El abogado denunciaba que un juez no podía ser imparcial en tales
circunstancias; una observación elemental y de sentido común en el
ejercicio cotidiano de la abogacía.
Como buen hijo de la Ilustración, Gamboa creía en las bondades de la
imprenta y, por tal motivo, solicitó permiso al gobierno para
publicar su escrito defensivo. Sabía que la opinión pública,
alimentada por el discurso oficial, ya había juzgado y condenado a
sus clientes. Con la difusión de su defensa pretendía,
probablemente, atenuar el rigor de esa condena, haciendo oír la
única campana que los Reinafé podían hacer sonar a su favor.
La petición exasperó a Rosas: “Sólo un unitario tan desgraciado como
bribón pudo concebir la idea de publicar en forma aislada la defensa
de los feroces ejecutores de una mortandad sin ejemplo en la
historia del mundo civilizado”. La incidencia fue resuelta, pues, no
sólo prohibiendo esa publicación, sino sancionando al letrado, entre
otros castigos, a no ejercer la profesión de abogado, ni hacer
escrito por más simple e inocente que sea, so pena de ser paseado
por la calles en un burro celeste o de ser fusilado si trataba de
fugar del país. “La crueldad – dice Cárcano -, está mezclada con la
burla, el vejamen con la risa, brota el sarcasmo como expresión de
la suma del poder”.
En virtud de la sentencia emanada por el juez supremo de la
confederación, Gamboa tuvo que dedicarse, durante el resto del
régimen, al desempeño de actividades más inocentes. El retiro
forzoso de la abogacía lo puso a matar el tiempo estudiando
medicina. Después de 1853 prestó destacados servicios a su
provincia.
El oficio de la defensa – observaba Rafael Bielsa – añade a la
condición y a los atributos del abogado una cualidad que define el
sentido de su profesión como defensor de la libertad y del derecho,
aún a costa de su propia tranquilidad, pues le obliga a la lucha, no
sólo contra el adversario sino también contra la arbitrariedad.

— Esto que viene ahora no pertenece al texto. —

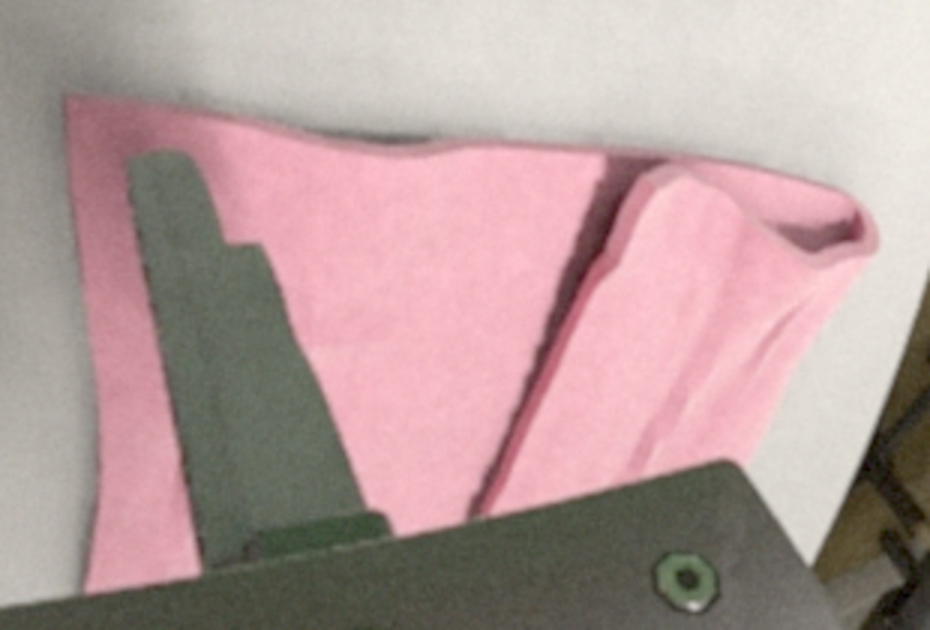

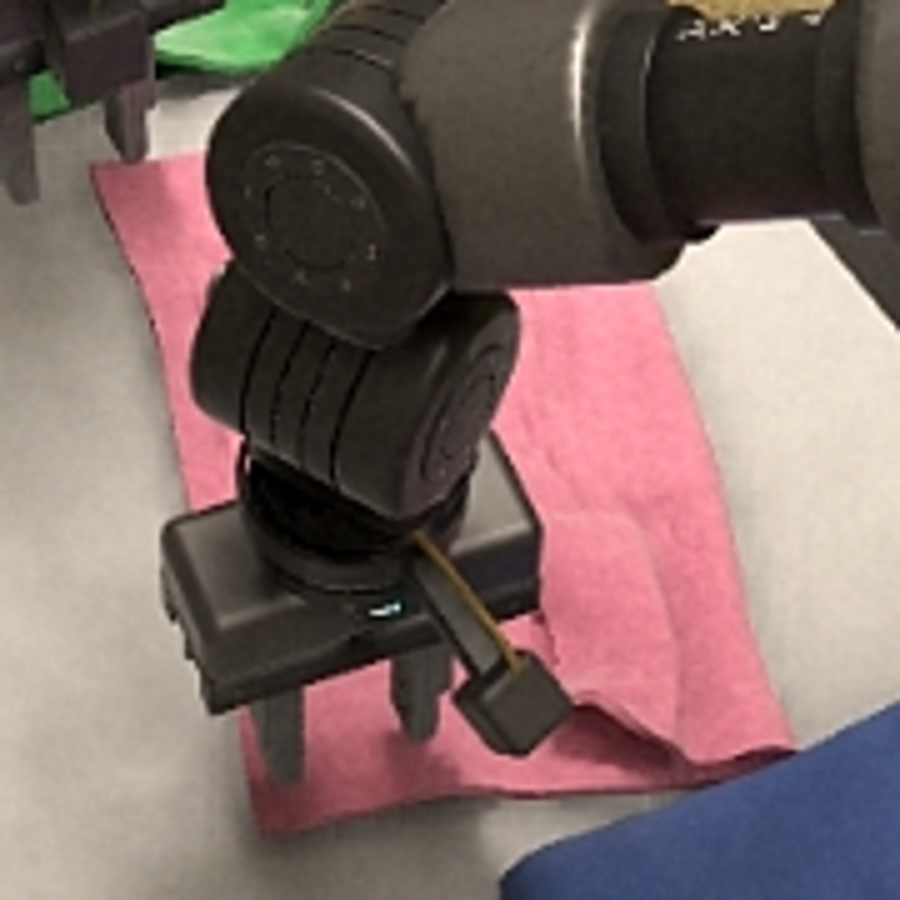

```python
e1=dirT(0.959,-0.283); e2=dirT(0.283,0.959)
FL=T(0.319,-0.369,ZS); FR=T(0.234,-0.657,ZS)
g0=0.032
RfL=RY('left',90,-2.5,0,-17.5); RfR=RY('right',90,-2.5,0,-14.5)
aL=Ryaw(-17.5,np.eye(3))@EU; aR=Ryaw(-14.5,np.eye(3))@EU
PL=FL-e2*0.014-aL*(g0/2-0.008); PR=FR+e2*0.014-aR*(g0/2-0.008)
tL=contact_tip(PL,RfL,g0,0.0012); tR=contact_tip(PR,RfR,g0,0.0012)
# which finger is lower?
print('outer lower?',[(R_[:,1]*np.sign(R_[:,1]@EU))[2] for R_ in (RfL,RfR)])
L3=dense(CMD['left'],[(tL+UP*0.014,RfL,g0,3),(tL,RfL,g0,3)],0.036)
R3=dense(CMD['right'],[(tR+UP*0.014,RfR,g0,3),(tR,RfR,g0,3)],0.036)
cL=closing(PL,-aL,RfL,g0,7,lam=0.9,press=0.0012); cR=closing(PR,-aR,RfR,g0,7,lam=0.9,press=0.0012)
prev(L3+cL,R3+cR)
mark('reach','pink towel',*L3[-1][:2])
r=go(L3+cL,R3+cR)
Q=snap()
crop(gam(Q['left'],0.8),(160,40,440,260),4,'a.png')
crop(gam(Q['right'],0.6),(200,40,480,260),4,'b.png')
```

En esa lucha por el derecho, la defensa de los hermanos Reinafé por
el Dr. Gamboa es todo un ejemplo. Muestra al abogado en la soledad
de su ministerio batiéndose contra el poder, la pasión y el clamor
público, sin más fuerza que la razón, invocando las leyes
universales en auxilio de sus pupilos. Fue una actuación valiente,
aún a costa de hacer el ridículo paseando en un burro celeste o ser
fusilado si trataba de fugar.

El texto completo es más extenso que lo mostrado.